O primeiro fato consiste no uso de prédio público, aliciamento e assédio de servidores em favor da candidatura à reeleição ao cargo de prefeito de Canoas/RS em 2020 de LUIZ CARLOS GHIORZZI BUSATO e DÁRIO FRANCISCO DA SILVEIRA, por meio de reunião com profissionais da saúde convocada pelo então Secretário da Saúde, FERNANDO RITTER, por meio do aplicativo WhatsApp. A mensagem de WhatsApp que marcava a reunião tinha o seguinte conteúdo (ID 45021122): “Boa tarde! Convidamos todos os colegas farmacêuticos (as) e auxiliares de farmácia para no dia 19/11, às 17h30min participar de uma conversa com o Secretário da Saúde, na SMS. Favor repassar para suas equipes. Conto com a presença de todos. Obrigada.”

Não há certeza quanto à autoria da mensagem. Contudo, foi encaminhada livremente entre os grupos de WhatsApp da qual faziam parte os servidores da categoria (por exemplo, Natacha Farmacêutica encaminhou para seus contatos no Grupo Farmácia Niteroi), não havendo indícios de que se trate de convocação feita pelo Secretário de Saúde que, como se vê, participaria do encontro. Por se tratar de um convite geral e informal destinado a membros da categoria, não se vislumbra teor de coação ou outra ilegalidade na marcação da reunião.

Ao mesmo tempo, não há elementos nos autos a infirmar a conclusão de que a reunião ocorreu no horário e data aprazados, em 19.11.2020, no prédio da Secretaria da Saúde de Canoas, com início às 17h30min, contando com a presença do Secretário da Saúde, FERNANDO RITTER.

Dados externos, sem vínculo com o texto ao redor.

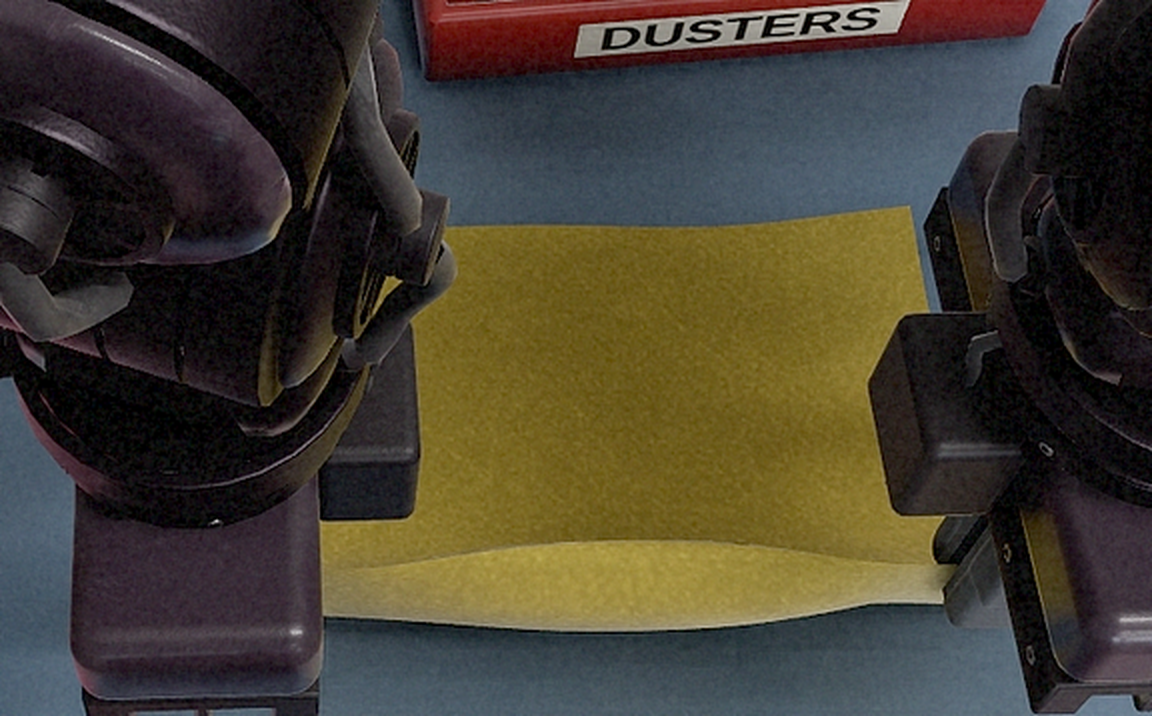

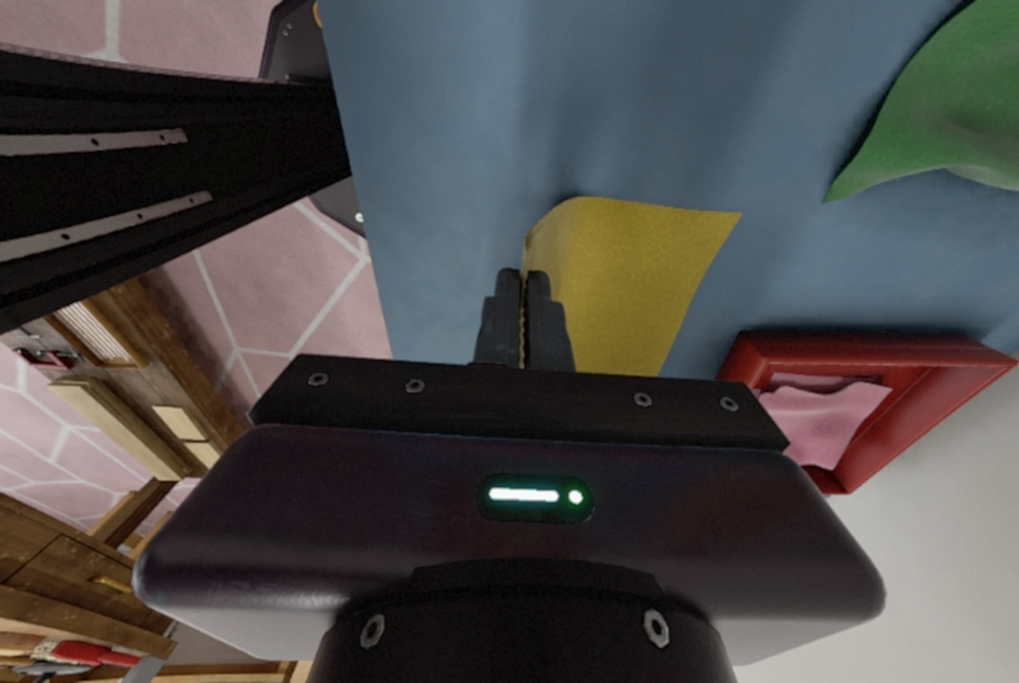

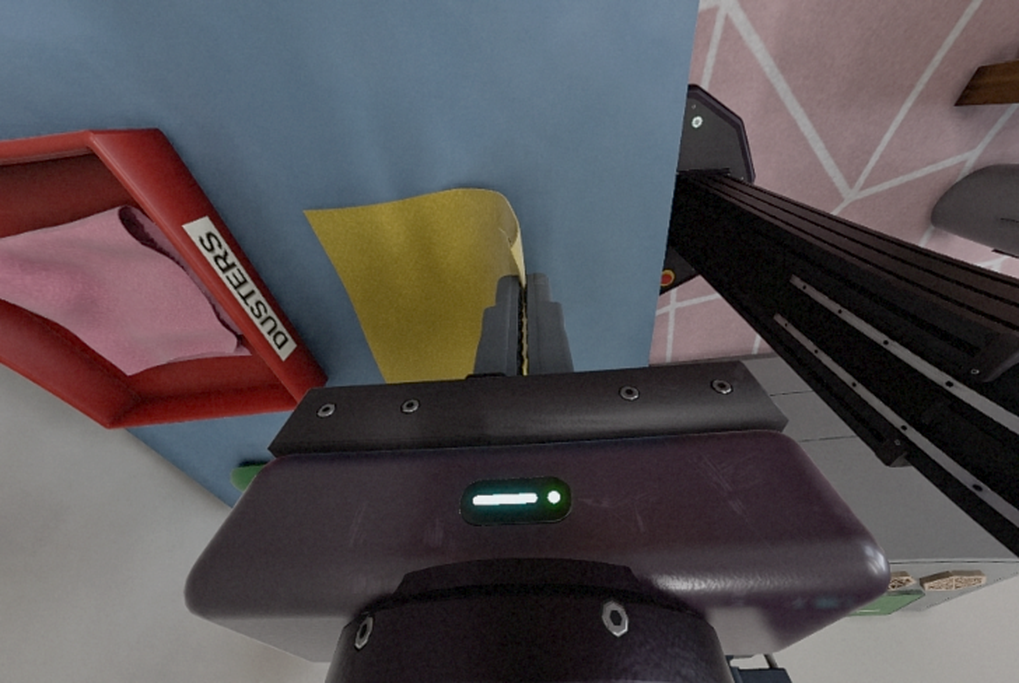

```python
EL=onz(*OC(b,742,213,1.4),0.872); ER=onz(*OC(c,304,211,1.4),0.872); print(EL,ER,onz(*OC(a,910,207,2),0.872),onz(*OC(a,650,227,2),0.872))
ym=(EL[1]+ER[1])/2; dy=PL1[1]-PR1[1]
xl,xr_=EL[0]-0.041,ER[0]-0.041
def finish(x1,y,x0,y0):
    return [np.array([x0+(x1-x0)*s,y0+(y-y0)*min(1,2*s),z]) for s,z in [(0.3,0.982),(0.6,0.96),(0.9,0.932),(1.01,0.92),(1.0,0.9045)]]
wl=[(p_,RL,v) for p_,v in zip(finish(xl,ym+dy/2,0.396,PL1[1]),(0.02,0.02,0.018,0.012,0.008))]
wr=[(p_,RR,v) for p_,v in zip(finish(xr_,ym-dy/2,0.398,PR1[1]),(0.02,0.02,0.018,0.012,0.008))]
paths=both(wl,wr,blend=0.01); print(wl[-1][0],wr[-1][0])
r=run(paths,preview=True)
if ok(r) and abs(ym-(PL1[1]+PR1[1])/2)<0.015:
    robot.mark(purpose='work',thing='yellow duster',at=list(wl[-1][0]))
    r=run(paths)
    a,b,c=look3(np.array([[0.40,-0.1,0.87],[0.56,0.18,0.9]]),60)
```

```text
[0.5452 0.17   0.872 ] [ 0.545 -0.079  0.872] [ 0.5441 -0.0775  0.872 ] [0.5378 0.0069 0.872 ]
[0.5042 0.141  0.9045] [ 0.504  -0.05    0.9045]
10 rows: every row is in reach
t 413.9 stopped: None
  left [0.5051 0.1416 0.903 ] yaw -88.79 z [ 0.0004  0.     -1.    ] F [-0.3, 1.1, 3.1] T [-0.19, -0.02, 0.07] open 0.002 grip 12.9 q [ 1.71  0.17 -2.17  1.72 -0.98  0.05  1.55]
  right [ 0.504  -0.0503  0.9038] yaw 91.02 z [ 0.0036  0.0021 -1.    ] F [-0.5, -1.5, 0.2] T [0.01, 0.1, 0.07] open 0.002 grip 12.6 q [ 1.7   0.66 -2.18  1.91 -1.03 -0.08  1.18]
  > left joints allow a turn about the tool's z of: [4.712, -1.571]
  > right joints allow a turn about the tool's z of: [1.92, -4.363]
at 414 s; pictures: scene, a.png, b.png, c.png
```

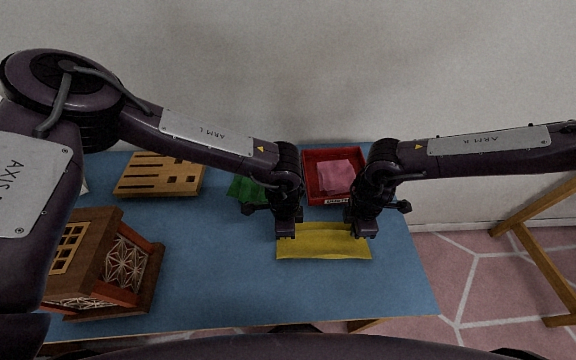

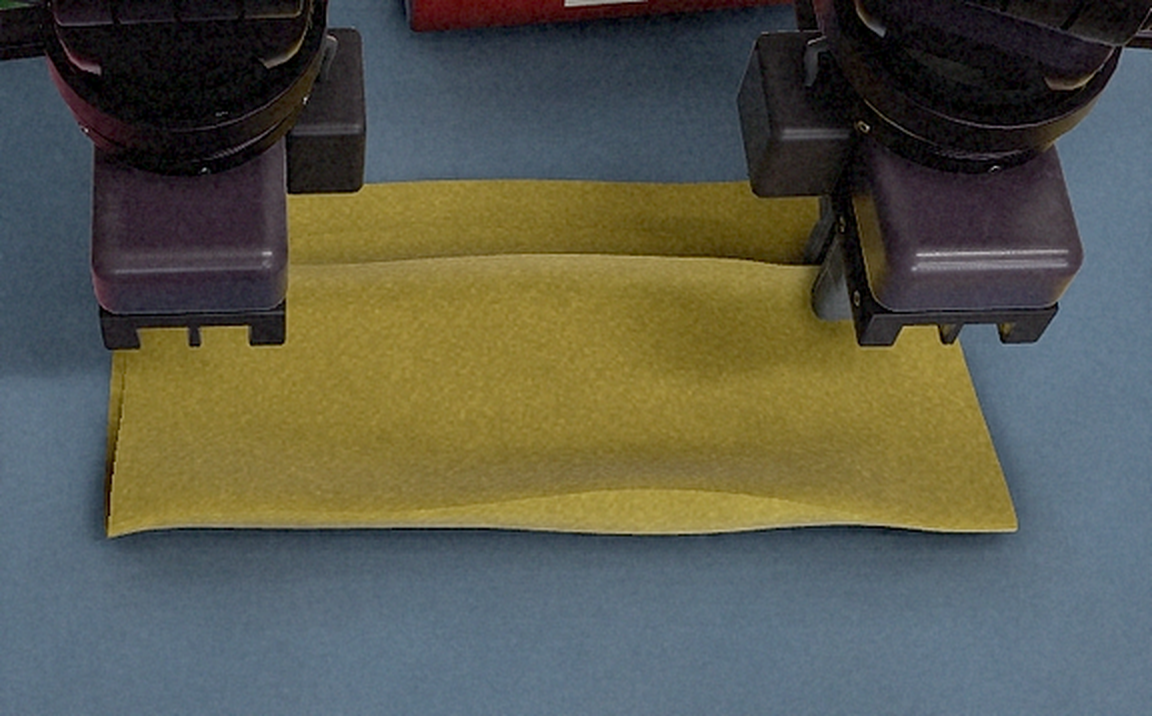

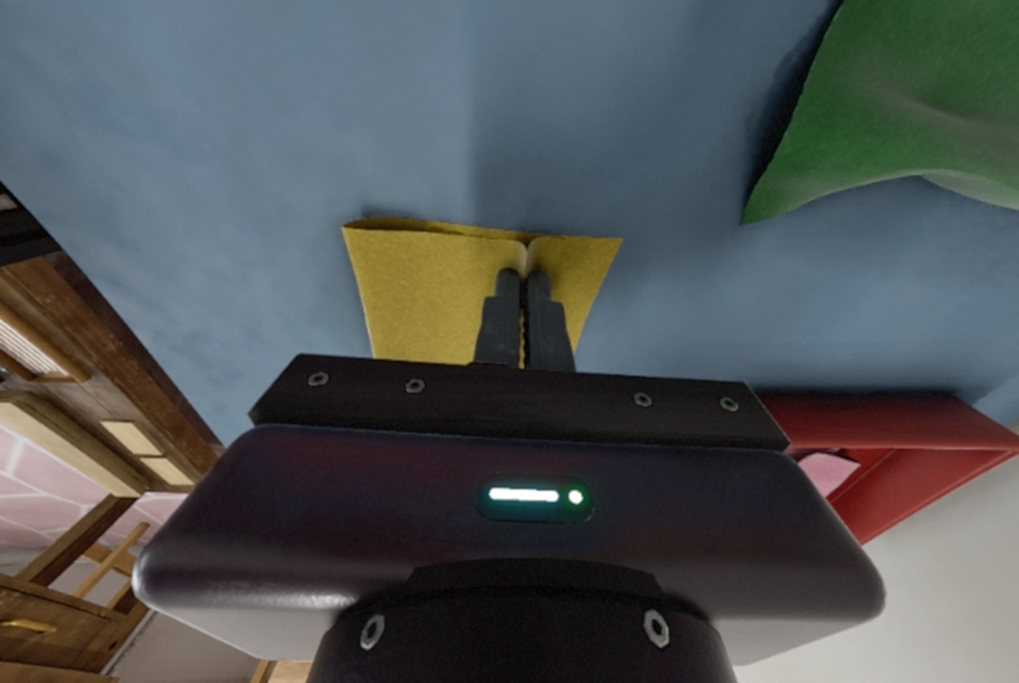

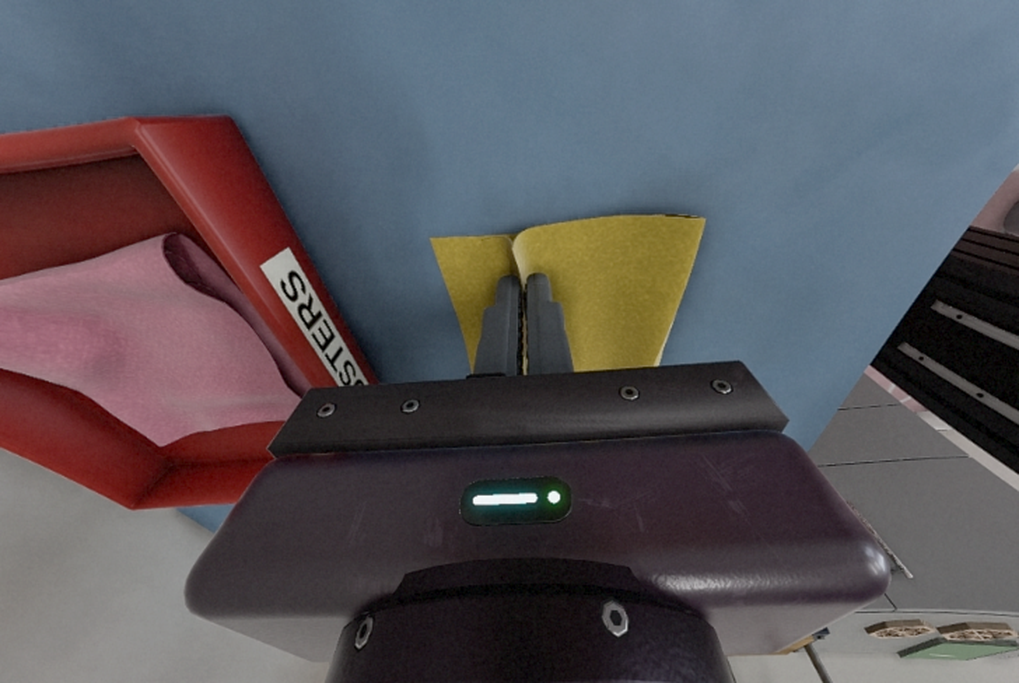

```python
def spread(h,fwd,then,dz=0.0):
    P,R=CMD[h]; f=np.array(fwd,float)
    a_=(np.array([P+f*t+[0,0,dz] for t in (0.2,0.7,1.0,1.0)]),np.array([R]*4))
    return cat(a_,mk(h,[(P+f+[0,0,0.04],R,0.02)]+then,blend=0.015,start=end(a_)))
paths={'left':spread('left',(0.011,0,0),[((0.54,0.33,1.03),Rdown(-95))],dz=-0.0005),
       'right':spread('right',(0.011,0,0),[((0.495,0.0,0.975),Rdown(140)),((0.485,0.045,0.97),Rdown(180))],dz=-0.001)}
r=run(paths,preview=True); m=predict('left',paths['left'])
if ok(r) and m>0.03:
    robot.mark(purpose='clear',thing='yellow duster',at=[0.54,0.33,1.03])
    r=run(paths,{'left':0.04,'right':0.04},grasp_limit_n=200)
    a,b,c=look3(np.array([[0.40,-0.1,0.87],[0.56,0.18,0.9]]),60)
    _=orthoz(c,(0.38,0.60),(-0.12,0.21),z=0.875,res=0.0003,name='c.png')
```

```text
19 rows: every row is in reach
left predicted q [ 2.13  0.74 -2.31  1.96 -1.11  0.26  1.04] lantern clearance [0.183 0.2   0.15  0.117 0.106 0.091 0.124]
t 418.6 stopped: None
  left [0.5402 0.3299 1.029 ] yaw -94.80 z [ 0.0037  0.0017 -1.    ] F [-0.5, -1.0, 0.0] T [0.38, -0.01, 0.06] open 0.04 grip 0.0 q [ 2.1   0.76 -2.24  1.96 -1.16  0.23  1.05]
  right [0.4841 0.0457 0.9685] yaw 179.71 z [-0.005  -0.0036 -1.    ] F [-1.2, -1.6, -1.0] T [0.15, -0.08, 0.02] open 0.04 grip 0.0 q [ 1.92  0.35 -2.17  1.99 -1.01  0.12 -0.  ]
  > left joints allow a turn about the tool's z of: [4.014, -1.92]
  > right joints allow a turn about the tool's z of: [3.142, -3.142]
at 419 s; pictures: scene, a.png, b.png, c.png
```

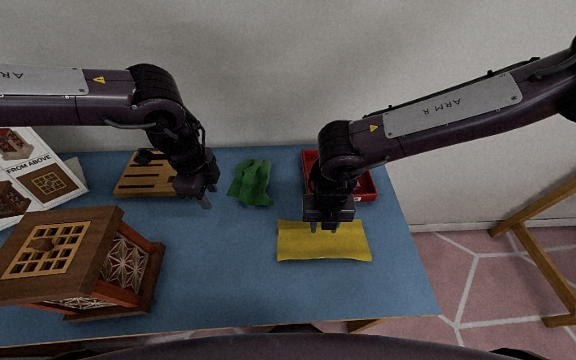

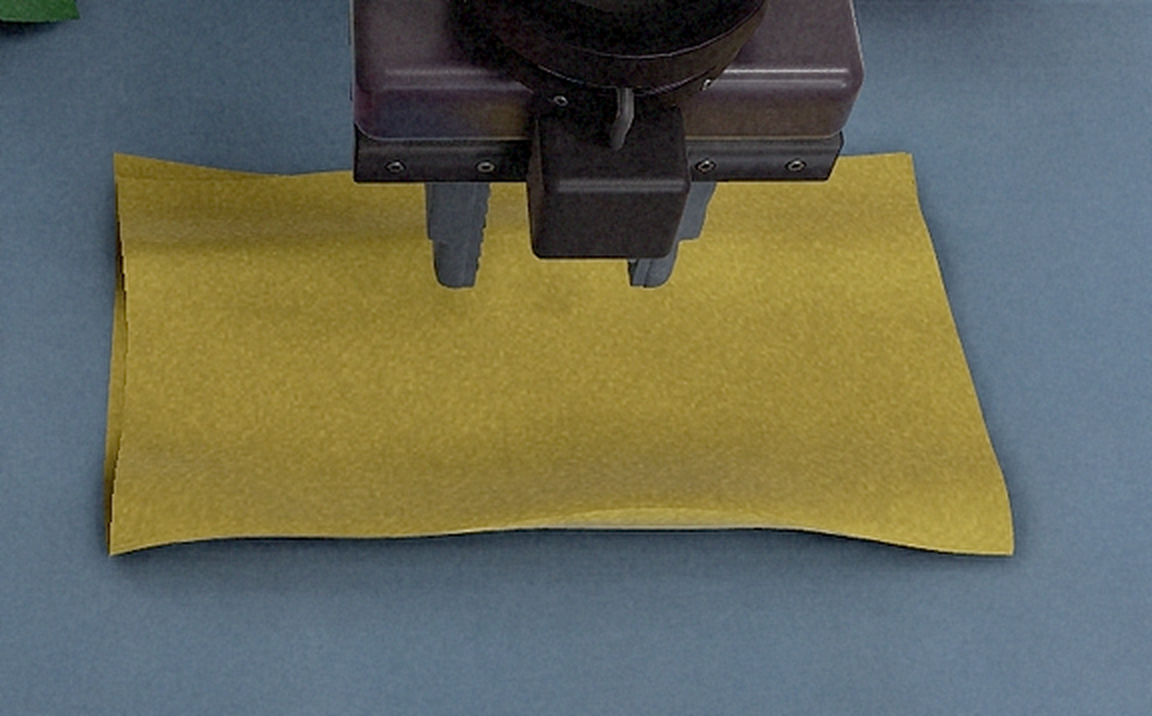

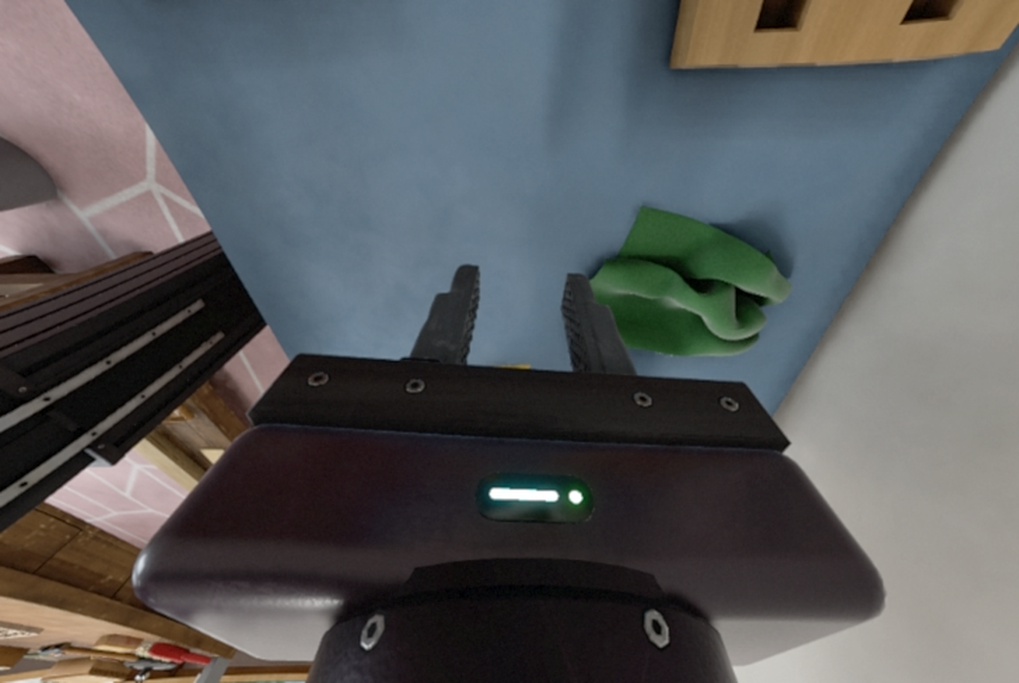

Conforme se verifica do áudio de ID 45021123 (AIJE 0601139-32.2020.6.21.0134), captado pela servidora Geni Bernardete Ávila da Silva, presente à reunião, o encontro foi iniciado pelo Presidente da Fundação Municipal de Saúde de Canoas, que tratou de temas típicos da categoria (apoio psicológico aos funcionários, processo seletivo, concurso público, salários, reivindicações), com perguntas do público. Todavia, em 21’15’’, o Presidente fala: “Bom pessoal, a reunião era do Fernando, né? Deve tá chegando”, a revelar que o Secretário da Saúde, FERNANDO RITTER, compareceria ao evento, como dizia no convite.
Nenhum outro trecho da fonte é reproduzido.